28/07

Le Billet de la semaine

Bonjour à vous toutes et à vous tous,

Le Musée d’art contemporain (MAC) propose jusqu’au 25 septembre 2016 une exposition incontournable intitulée : Edmund Alleyn. Dans mon atelier, je suis plusieurs.
Mark Lanctôt, commissaire de l’exposition et conservateur au MAC, a travaillé conjointement durant trois ans avec Jennifer Alleyn, artiste, cinéaste et fille du peintre. Pour concevoir cette « rétrospective », ils ont dû choisir une soixantaine d’œuvres de la fin des années 50 jusqu’au début des années 2000, œuvres qui appartiennent autant à la succession qu’à des musées québécois et canadiens.
Né à Québec en 1931 et mort des suites d’un cancer le 24 décembre 2004, Edmund Alleyn a étudié à l’École des beaux-arts de Québec aux côtés du peintre Jean-Paul Lemieux. Il a vécu 15 ans en France, avant de revenir s’installer au Québec dans les années 70.

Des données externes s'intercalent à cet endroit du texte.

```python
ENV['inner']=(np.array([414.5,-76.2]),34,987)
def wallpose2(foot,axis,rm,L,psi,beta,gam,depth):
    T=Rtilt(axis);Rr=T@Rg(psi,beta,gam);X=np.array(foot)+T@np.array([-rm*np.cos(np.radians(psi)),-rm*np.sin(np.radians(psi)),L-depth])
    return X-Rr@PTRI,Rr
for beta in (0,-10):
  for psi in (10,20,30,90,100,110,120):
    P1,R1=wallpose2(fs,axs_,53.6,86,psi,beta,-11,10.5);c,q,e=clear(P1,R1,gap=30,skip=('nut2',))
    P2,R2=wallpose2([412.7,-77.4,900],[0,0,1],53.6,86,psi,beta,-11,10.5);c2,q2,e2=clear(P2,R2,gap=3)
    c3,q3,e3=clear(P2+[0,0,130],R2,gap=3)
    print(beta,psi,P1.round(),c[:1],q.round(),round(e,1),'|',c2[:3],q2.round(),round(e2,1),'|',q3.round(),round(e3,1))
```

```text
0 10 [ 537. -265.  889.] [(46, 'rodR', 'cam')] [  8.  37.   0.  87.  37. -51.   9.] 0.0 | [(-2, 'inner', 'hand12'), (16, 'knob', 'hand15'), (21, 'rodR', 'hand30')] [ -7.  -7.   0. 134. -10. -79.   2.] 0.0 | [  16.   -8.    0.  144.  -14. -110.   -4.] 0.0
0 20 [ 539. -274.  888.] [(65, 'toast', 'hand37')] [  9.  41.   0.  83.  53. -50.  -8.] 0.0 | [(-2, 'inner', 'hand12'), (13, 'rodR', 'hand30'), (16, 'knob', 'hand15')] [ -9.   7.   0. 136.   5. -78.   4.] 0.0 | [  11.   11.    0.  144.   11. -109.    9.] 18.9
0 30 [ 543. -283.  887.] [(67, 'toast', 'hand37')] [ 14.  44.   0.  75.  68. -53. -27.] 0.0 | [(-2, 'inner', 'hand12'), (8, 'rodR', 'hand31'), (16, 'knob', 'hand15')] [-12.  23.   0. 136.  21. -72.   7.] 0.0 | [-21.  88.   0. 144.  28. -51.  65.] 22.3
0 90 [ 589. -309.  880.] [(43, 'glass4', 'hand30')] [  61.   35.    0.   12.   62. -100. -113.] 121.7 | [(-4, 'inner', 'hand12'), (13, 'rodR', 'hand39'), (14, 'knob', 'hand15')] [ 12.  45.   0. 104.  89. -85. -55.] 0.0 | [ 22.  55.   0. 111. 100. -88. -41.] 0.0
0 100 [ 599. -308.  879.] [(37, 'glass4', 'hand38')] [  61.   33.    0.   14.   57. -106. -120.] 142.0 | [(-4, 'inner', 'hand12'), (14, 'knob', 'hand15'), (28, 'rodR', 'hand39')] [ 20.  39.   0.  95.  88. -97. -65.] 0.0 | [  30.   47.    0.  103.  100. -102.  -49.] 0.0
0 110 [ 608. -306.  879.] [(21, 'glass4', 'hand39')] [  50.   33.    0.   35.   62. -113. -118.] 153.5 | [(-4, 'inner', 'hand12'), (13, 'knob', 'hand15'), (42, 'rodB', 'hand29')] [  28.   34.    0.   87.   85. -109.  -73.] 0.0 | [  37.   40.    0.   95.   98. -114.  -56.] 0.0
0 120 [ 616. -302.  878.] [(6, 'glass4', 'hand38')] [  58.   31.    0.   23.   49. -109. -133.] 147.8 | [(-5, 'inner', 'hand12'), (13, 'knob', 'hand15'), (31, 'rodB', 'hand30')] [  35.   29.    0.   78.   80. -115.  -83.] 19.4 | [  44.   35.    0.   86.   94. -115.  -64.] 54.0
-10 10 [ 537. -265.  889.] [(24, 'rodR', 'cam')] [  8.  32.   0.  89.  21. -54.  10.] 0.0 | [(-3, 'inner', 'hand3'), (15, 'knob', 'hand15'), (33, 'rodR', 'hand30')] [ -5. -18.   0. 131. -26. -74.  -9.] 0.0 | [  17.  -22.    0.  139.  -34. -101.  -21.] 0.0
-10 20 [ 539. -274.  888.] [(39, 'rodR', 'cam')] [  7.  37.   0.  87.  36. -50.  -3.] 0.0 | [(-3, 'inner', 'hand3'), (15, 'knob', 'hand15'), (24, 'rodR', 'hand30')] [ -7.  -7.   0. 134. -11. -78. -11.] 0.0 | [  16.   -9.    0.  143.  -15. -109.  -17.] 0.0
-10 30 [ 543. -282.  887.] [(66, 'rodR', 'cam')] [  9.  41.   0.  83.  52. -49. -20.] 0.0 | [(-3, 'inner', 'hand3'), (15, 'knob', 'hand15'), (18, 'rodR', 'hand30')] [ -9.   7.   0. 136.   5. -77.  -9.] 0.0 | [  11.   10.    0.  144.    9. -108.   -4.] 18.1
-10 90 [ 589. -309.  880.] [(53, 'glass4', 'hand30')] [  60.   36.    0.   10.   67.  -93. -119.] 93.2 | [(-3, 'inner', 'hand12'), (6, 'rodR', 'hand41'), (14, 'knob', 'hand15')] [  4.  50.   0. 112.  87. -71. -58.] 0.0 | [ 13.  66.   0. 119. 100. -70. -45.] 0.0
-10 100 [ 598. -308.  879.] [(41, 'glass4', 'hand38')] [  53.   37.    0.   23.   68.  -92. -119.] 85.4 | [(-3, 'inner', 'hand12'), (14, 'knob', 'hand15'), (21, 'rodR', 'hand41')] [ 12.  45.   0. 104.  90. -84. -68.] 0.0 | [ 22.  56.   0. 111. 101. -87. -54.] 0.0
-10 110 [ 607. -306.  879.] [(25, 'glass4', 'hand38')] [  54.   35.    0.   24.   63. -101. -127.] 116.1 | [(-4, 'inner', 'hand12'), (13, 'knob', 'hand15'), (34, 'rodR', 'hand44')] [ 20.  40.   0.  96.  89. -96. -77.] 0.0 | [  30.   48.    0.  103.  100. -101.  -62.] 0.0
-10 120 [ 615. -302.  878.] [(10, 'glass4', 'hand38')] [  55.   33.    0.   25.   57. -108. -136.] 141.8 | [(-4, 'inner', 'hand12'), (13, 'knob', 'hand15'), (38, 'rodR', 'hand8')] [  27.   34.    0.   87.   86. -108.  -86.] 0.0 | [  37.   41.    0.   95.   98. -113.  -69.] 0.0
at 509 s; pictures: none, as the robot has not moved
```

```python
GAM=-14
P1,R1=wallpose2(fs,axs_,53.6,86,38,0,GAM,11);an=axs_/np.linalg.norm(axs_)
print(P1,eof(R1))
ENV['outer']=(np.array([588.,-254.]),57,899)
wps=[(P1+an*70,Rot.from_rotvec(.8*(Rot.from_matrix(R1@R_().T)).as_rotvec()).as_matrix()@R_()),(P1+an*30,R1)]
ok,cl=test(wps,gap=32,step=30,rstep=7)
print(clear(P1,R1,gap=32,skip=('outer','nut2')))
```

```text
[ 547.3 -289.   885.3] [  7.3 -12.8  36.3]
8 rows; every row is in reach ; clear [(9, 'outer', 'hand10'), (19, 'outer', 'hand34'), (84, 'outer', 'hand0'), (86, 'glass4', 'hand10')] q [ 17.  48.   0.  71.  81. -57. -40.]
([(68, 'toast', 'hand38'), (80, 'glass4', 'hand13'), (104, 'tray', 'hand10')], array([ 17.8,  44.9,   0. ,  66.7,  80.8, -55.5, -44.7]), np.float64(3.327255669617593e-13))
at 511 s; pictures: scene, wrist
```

J’aime les arts visuels, mais je ne suis pas une spécialiste. Il m’est donc impossible de résumer toutes les avenues empruntées par l’artiste au cours de sa carrière. Très éclectique, Alleyn l’est sans aucun doute, inventif, parfois en avance sur son époque. On sent chez lui des contrastes : un gamin qui s’amuse à faire ce qu’il fait, mais qui a aussi des angoisses métaphysiques ; introspection, mais éclatement…

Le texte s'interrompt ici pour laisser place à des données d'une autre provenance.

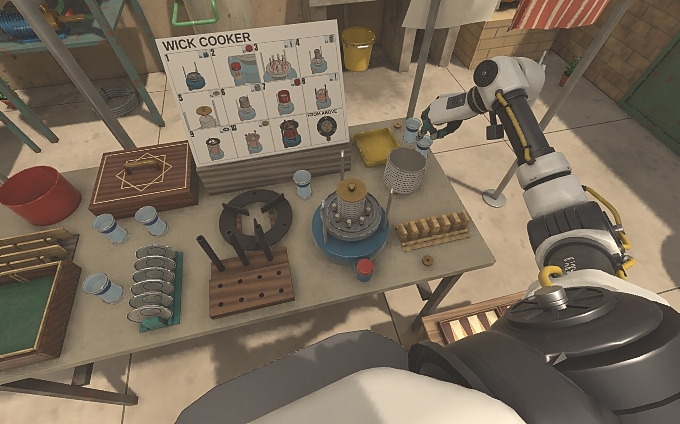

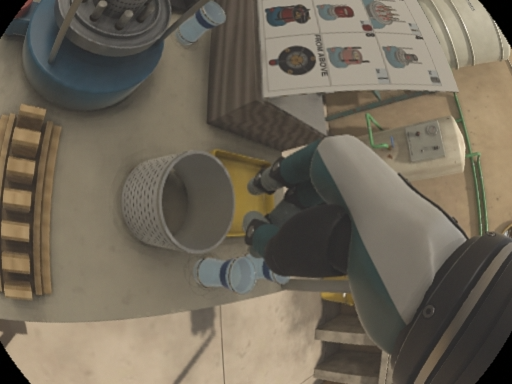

Je me suis demandé : « Peut-on être un et plusieurs à la fois ? » À voir les œuvres de cet artiste inclassable, il n’en fait aucun doute. Alleyn est peut-être seul dans son atelier, mais son talent est multiple et polyvalent.
Le parcours chronologique nous propose sa période dite « indienne » du début des années 60, celle de l’abstraction, en passant par ses Éphémérides, mais aussi ses fameux personnages peints sur plexiglas (que je prends toujours grand plaisir à revoir)… et que dire de son Introscaphe (1968-1970), cet objet en forme d’œuf dans lequel, à l’époque, les visiteurs pouvaient s’installer pour voir et écouter, durant quelques minutes, un film présentant un florilège d’instantanés…
Aujourd’hui, cet engin appartient au Musée national des beaux-arts du Québec… Qui sait si un jour, budget trouvé, on ne pourrait pas le refaire fonctionner.
Je suis sortie du MAC, sourire aux lèvres et remplie d’une belle énergie. Je ne saurais comment l’expliquer, comme si ce que je venais de voir, m’avait donné un nouvel élan.
Le catalogue publié lors de l’inauguration de l’exposition sera l’outil de référence pour les années à venir. Un must ! Exposition à mettre sans faute à votre agenda !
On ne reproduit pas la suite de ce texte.